Good lovely morning, my friends! Here is a reminder to myself and others. 2 nights ago I really wanted a beer but managed to talk myself out of it. See my previous post if you’d like. When I logged on here I experienced an instant relaxation when I saw @mrs-d‘s face. I had a physical reminder in my body that I can’t stay AF on my own and if I don’t check in regularly I put myself at risk for relapse. I beat back that ‘ol wine witch on my own that time but maybe not the next without constant reminders I don’t drink. It’s something we all know but often let lapse. Stay connected and stay sober. Thanks for your support, lovely crew!
Like you, I need these constant reminders @jocord! It’s way to easy to forget the reasons why and the purpose of it all without them! So grateful that we have this and each other to lean on!! Makes the world of difference!

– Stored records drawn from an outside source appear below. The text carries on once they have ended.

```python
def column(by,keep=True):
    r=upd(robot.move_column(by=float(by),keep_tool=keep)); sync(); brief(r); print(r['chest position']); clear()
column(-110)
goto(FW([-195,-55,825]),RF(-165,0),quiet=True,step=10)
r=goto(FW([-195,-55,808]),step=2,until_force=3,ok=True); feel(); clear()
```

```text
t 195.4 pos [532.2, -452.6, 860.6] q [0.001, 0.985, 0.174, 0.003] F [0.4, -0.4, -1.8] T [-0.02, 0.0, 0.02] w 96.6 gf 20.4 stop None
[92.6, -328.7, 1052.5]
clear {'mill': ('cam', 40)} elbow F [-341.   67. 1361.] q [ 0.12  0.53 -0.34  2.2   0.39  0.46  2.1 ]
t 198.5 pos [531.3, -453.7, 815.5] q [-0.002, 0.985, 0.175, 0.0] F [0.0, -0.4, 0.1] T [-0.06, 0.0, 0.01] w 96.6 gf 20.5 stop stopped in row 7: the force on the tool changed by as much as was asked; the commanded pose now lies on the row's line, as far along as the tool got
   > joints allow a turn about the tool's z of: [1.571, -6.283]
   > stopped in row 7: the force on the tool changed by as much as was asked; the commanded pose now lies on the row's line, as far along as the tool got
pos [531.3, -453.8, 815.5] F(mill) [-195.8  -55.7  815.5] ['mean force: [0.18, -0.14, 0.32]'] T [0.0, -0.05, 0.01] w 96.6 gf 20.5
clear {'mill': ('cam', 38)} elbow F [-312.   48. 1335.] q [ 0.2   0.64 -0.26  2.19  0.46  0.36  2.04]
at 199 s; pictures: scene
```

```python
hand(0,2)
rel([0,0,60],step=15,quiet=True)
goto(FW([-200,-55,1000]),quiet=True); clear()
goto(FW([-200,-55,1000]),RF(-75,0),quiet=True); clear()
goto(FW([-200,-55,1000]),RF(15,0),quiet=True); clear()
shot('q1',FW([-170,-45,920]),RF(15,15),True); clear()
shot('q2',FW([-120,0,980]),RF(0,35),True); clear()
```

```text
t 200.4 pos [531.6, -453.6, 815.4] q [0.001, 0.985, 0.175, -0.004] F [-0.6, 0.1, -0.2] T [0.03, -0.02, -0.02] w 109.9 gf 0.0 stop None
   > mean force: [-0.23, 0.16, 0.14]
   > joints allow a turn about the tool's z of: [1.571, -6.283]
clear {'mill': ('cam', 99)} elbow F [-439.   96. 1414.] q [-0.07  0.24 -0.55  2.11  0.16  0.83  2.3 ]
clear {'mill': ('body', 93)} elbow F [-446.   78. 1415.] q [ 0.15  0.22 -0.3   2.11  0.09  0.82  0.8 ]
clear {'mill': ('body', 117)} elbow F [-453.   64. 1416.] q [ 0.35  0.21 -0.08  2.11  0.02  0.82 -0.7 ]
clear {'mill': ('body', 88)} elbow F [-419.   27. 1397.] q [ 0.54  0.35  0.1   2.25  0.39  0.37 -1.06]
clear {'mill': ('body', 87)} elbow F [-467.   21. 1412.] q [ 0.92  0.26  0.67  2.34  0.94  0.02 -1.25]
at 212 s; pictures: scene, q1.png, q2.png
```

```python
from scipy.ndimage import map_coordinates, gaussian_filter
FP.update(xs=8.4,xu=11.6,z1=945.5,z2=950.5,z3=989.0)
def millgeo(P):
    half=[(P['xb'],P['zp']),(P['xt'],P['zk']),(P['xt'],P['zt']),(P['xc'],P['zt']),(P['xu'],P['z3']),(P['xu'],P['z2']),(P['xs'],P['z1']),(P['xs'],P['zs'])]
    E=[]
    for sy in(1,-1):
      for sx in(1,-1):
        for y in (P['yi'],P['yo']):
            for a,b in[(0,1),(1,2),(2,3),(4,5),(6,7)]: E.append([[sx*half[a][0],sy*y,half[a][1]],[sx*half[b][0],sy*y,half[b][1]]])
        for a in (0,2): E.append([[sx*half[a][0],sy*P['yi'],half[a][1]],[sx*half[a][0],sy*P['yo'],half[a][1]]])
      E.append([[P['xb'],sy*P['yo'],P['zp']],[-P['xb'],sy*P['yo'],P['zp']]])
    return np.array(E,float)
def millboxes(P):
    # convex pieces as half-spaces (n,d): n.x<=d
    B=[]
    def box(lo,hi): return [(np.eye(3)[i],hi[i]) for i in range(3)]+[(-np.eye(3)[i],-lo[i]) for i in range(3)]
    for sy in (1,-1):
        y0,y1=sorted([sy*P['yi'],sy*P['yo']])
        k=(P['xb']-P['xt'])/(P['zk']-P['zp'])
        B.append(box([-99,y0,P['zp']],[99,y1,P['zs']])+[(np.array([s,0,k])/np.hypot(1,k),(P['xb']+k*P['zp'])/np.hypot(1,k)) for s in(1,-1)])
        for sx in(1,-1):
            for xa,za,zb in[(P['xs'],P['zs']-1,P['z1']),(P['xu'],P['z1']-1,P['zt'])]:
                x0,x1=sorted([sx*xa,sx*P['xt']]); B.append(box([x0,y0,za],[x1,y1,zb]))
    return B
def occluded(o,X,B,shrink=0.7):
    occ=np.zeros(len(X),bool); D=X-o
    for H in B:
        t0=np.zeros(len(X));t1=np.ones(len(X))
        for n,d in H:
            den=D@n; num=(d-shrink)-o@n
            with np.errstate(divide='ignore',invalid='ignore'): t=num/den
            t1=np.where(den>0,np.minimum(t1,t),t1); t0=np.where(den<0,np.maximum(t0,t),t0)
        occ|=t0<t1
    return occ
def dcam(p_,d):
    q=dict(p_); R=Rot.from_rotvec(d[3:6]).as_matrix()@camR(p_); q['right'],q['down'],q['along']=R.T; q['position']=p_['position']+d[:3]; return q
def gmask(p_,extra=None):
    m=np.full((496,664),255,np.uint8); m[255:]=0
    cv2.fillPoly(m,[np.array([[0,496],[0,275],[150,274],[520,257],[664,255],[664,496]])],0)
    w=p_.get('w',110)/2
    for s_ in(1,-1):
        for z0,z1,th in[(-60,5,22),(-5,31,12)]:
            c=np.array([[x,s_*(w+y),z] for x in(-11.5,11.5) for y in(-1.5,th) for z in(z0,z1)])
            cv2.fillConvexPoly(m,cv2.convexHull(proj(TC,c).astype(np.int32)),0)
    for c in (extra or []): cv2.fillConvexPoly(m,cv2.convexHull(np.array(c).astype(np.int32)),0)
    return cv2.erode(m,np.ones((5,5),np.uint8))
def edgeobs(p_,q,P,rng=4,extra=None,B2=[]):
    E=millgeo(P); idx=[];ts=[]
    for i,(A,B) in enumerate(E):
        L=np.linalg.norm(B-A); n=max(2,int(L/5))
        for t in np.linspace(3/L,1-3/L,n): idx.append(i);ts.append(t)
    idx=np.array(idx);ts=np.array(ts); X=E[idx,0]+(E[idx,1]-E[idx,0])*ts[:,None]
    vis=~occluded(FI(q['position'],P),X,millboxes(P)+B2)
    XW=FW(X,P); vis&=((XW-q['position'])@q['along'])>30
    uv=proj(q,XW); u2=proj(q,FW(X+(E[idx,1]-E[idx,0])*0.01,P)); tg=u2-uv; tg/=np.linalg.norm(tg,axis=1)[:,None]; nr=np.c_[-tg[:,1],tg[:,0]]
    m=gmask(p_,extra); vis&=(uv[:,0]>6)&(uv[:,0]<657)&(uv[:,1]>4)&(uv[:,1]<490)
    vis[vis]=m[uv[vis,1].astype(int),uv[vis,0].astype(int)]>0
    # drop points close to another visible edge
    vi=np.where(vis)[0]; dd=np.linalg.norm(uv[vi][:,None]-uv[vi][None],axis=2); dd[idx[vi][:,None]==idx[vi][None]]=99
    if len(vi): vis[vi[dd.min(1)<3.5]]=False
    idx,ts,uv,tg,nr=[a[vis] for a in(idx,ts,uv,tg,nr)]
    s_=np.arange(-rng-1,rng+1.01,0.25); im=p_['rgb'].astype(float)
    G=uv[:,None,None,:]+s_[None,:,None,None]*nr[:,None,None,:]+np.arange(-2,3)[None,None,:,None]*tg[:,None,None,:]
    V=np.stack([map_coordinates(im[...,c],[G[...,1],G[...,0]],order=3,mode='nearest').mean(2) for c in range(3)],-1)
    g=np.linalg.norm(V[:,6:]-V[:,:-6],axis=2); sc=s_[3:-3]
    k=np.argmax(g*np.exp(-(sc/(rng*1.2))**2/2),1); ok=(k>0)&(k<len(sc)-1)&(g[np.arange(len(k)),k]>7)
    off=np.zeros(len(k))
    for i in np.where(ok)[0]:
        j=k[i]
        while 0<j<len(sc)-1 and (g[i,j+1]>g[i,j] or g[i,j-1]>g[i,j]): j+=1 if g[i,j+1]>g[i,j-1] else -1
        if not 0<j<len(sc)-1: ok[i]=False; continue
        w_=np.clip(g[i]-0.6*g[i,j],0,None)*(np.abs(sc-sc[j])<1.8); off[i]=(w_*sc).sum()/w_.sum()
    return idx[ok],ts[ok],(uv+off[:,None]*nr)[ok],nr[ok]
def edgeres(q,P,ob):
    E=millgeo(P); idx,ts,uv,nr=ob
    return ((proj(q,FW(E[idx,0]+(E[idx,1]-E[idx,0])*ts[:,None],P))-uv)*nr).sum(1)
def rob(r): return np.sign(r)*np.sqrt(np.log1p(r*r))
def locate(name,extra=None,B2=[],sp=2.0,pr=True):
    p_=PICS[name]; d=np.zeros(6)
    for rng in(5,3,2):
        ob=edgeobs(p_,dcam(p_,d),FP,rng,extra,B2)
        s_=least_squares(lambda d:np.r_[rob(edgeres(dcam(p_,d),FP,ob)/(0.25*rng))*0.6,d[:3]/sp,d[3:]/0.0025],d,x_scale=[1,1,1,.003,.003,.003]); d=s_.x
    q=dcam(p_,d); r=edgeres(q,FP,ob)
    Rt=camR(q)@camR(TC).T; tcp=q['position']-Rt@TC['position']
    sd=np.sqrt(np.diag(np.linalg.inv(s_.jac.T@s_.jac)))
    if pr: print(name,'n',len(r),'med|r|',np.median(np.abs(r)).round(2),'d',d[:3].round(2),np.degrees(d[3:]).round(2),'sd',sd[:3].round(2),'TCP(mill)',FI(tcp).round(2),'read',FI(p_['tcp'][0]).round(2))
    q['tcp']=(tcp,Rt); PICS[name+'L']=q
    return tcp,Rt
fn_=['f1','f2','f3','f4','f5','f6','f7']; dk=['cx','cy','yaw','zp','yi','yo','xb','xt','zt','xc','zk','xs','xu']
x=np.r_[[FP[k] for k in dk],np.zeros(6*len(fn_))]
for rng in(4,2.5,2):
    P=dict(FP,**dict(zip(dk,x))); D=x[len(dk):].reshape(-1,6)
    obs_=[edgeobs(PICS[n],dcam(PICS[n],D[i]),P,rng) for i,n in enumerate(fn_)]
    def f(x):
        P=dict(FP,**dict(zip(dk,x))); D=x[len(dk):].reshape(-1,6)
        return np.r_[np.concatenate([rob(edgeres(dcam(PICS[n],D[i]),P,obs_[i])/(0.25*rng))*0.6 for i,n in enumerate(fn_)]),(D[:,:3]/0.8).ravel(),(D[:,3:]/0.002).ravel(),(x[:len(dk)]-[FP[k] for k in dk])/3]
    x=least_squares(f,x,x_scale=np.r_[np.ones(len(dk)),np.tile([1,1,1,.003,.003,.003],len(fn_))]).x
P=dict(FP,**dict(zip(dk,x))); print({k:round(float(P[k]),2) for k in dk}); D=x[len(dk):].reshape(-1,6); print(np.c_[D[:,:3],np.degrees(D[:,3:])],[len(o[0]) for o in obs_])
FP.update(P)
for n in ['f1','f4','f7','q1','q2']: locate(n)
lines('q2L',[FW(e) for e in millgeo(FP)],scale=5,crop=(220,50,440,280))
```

Hi @Jocord! You powered through, well done! And that’s how I feel – if I were ever tempted, I’d like to think I’d check in here. The fact of this site, having to reset my number, keeps me going. Happy day/evening! xo
I agree!!! Being here means filling up the power tank. It makes sense to come here constantly, not only when we are “in danger”. It’s similar to eating healthy food. You should do it every day, it will work and protect your health. You shouldn’t wait until you feel powerless or ill. Happy to meet you all every day (I really try…) 🙂
read you post about really wanting a very large beer. it is amazing how quickly that thought can come and go. you were in a place to act on it in a moment and you said no. these sober muscle building events. … there are certainly a few of them. congrats for the hell no and reasoning it out and having a good day the next day. ( love seeing mrs d’s face when i sign on, too. 🙂 )
I have been confronted by 4 open bottles all week, and countless others lying around. The family show no interest in their ‘wasted’ expensive bottles… I cooked with some… Normies, beats me… but so glad I am free of the stuff. Work and travel schedule needs full on clarity!!!!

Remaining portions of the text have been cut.